"Dyslexia" is in quotes in the above title for a reason. It's a much-misused term among those involved in teaching or researching reading.
Here are two conflicting statements you will often hear from the dyslexia community, that is, from those who research it, who diagnose it, or who offer solutions in the form of special reading curricula:
- About one in five children have dyslexia, in other words about 20% of all children.
- Dyslexia is exclusively a phonological problem. That is, dyslexics have difficulty processing the sounds in words.
Why are those statements conflicting? Because about 20% of a class of first graders will tend to struggle learning to read. If that's close to true, and it is on average, then statement #1 just means that "dyslexia" = "struggling reader."
But many struggling readers have been shown, time and again, to have various vision issues that can be corrected with a course of vision therapy. Following vision therapy, they can usually learn to read as easily as the average child.
And yet the dyslexia community looks right past the visual explanation and settles on the phonological explanation, claiming that all struggling readers need intensive and explicit instruction in phonics. They regularly ignore the possibility that vision issues might need addressing first.
Parents of a Struggling Reader Should First Consider Vision Issues
I have produced what I believe to be an excellent phonics course, our Advanced Code Phonics Workbook, but it's not the ideal solution for all, or even most, struggling readers. Yes, proficient readers should have internalized almost everything taught in our workbook, and struggling readers can learn phonics using our workbook quite quickly if they're properly prepared to use it.

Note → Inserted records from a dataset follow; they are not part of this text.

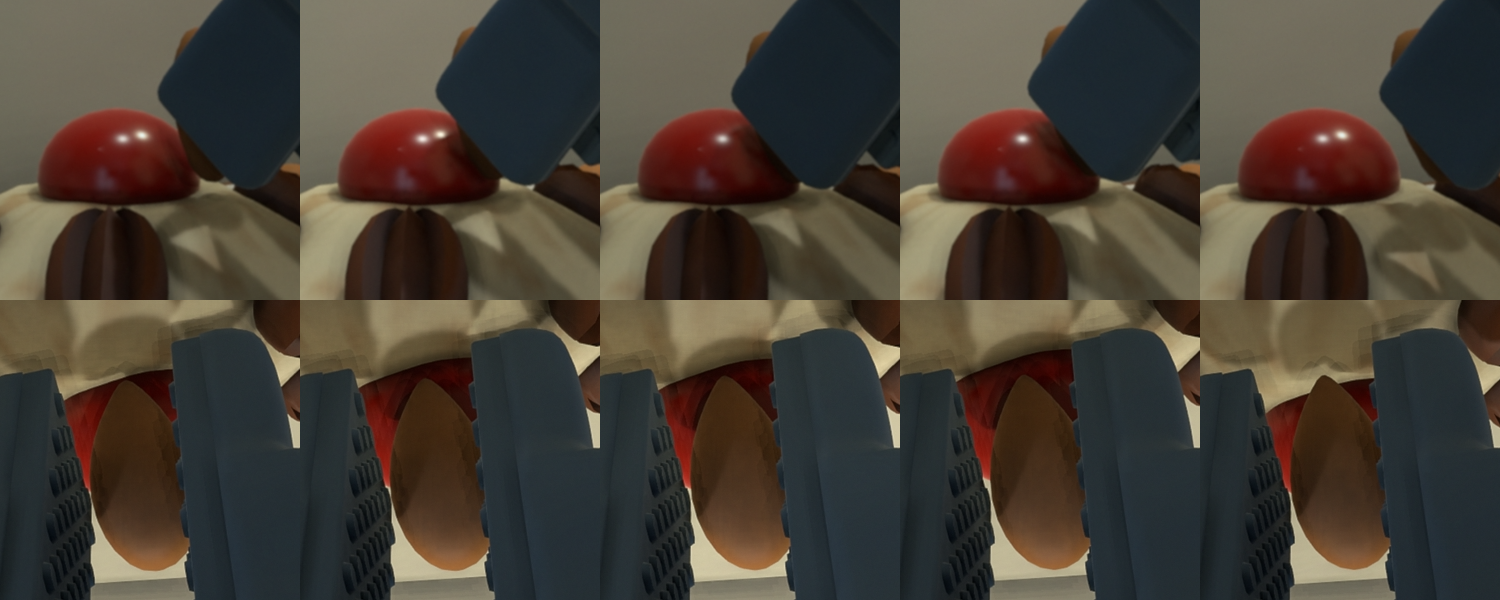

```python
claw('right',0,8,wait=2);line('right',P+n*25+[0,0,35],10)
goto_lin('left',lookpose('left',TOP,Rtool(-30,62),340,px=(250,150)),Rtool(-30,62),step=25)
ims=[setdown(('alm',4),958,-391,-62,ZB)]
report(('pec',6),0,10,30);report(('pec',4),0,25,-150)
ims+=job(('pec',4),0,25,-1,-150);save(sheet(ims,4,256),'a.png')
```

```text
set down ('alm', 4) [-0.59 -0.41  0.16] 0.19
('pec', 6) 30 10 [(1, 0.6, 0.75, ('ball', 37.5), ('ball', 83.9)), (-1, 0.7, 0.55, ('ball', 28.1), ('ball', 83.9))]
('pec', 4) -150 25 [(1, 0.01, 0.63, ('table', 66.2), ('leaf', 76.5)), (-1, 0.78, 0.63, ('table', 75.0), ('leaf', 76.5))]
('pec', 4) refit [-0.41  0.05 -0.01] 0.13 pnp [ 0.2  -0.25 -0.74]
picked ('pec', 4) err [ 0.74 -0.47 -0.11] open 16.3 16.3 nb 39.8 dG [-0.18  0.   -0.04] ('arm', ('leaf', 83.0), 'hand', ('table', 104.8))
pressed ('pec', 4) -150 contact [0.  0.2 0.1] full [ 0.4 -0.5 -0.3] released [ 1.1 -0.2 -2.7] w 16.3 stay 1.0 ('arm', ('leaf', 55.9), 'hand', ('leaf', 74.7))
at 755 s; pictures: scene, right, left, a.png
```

It's also an excellent program to catch a child up if the school's curriculum didn't teach phonics. However, experience has taught me that many struggling readers have untreated vision issues that interfere with learning to read.
Yet, school personnel will only rarely acknowledge that a struggling reader might have vision issues that should be checked out. Instead, they will recommend more intensive reading instruction, much like our own program. But if your child has a vision issue that can be addressed by vision therapy, that's certainly the problem that you should address first.
Instead, You're Likely to Hear: "Dyslexia is Not a Vision Problem"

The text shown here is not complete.